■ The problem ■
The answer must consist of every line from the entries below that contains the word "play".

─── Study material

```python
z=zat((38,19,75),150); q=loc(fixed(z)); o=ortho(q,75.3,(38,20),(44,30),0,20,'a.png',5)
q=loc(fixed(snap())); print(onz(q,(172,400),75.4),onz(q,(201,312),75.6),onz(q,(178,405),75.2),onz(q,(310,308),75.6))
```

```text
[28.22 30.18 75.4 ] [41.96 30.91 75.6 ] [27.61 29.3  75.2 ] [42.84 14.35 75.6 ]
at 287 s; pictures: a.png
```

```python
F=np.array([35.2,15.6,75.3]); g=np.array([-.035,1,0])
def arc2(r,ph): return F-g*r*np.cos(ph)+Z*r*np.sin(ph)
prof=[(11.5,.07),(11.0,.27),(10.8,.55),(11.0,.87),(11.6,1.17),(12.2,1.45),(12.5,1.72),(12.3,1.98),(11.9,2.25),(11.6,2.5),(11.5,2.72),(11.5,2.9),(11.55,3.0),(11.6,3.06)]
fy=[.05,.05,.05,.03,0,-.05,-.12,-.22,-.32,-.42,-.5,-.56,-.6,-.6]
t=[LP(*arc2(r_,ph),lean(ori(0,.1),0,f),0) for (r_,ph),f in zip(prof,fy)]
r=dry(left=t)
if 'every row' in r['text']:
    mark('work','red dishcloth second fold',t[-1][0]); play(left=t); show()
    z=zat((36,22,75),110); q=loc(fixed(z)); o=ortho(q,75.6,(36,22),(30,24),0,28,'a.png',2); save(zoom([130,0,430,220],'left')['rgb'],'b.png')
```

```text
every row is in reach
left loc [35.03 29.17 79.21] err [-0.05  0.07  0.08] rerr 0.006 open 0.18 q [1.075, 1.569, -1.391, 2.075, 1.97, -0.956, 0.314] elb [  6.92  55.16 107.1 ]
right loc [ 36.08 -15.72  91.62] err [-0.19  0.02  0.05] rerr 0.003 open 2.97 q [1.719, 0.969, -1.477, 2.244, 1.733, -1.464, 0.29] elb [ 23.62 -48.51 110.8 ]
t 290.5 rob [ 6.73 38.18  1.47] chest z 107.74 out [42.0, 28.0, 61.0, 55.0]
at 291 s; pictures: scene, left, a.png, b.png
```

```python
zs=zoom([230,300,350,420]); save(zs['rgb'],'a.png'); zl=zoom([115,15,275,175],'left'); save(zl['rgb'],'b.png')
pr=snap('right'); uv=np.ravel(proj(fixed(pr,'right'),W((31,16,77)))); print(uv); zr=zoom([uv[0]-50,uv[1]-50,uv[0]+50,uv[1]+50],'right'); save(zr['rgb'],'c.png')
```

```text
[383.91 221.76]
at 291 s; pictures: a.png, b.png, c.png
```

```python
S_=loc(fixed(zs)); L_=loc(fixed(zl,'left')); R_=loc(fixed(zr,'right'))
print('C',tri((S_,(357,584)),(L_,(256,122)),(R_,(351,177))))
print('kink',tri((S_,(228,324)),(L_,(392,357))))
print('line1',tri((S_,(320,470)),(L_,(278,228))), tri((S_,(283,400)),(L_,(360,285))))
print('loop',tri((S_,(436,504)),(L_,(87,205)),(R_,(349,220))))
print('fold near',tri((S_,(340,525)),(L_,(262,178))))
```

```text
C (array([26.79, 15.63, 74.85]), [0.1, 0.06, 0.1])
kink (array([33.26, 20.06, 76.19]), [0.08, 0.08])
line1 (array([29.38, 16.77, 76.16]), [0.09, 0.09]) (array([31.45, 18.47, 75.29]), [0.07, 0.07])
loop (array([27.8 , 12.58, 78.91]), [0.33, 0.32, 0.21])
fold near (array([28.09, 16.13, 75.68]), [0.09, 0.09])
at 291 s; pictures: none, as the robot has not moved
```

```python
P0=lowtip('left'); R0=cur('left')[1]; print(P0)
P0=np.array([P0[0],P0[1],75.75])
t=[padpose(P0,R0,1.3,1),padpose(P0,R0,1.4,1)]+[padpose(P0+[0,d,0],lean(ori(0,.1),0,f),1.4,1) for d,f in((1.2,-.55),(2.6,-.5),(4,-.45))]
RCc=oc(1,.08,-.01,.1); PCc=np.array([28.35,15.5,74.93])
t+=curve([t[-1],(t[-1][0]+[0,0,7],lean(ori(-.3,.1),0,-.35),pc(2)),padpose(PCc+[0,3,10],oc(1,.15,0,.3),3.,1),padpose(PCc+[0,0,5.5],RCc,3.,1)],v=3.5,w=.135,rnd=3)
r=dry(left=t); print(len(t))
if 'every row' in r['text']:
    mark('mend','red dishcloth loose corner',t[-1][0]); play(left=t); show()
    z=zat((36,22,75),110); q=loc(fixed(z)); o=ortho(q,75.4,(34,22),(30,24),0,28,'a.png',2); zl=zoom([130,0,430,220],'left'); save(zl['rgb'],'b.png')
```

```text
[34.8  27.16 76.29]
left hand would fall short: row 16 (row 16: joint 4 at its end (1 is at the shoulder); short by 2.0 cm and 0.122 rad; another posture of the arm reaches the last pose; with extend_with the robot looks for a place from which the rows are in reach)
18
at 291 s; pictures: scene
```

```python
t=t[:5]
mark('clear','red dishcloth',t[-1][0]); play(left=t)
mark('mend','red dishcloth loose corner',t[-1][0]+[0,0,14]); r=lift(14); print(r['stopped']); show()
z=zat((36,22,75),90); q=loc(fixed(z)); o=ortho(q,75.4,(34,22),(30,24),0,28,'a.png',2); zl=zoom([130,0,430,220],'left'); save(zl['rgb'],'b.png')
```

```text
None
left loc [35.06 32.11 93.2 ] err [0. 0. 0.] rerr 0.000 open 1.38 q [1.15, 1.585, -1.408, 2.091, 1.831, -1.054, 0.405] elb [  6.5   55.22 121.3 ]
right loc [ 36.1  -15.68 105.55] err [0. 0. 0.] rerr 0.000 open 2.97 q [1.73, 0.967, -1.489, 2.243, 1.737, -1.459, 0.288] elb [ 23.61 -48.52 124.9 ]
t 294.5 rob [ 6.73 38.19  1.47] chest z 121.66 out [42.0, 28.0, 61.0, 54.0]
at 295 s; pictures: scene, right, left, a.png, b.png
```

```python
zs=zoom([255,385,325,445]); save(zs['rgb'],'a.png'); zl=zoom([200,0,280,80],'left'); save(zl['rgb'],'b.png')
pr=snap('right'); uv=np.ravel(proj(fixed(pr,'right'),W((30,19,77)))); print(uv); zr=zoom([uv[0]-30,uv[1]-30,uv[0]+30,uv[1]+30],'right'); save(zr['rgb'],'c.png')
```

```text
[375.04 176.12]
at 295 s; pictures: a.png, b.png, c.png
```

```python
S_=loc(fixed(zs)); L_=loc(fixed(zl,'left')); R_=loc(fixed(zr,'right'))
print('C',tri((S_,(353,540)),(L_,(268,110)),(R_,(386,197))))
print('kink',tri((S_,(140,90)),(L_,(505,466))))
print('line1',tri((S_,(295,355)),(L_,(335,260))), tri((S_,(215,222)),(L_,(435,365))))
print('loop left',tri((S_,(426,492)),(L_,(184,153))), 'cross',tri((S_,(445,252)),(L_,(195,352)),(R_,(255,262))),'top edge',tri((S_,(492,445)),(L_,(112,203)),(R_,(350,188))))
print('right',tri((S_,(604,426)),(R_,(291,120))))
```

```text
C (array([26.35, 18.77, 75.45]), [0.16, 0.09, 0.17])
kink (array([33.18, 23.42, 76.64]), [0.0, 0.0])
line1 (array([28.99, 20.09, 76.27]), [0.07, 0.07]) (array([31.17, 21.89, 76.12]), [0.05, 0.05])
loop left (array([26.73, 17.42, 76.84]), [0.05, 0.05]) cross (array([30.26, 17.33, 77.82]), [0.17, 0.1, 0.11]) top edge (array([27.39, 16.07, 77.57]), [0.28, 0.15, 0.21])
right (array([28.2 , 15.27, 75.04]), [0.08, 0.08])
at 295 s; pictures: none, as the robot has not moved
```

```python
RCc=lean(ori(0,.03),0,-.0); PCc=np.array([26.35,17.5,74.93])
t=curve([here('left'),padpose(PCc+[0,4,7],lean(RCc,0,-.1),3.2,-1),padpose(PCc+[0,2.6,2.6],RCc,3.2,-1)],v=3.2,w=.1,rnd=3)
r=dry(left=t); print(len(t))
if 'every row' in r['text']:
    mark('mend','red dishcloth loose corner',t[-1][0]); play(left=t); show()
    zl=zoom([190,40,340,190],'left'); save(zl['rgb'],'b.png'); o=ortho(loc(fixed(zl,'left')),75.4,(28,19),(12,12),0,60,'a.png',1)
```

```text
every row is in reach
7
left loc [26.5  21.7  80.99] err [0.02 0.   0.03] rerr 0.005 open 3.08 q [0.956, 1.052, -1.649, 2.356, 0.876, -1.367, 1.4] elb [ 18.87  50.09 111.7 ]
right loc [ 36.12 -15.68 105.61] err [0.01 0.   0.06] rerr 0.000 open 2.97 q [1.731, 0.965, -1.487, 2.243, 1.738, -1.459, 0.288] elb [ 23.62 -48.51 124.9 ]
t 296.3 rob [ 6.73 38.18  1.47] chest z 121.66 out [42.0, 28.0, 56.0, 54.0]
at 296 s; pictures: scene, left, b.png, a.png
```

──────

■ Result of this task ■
    mark('work','red dishcloth second fold',t[-1][0]); play(left=t); show()
    mark('mend','red dishcloth loose corner',t[-1][0]); play(left=t); show()
mark('clear','red dishcloth',t[-1][0]); play(left=t)
    mark('mend','red dishcloth loose corner',t[-1][0]); play(left=t); show()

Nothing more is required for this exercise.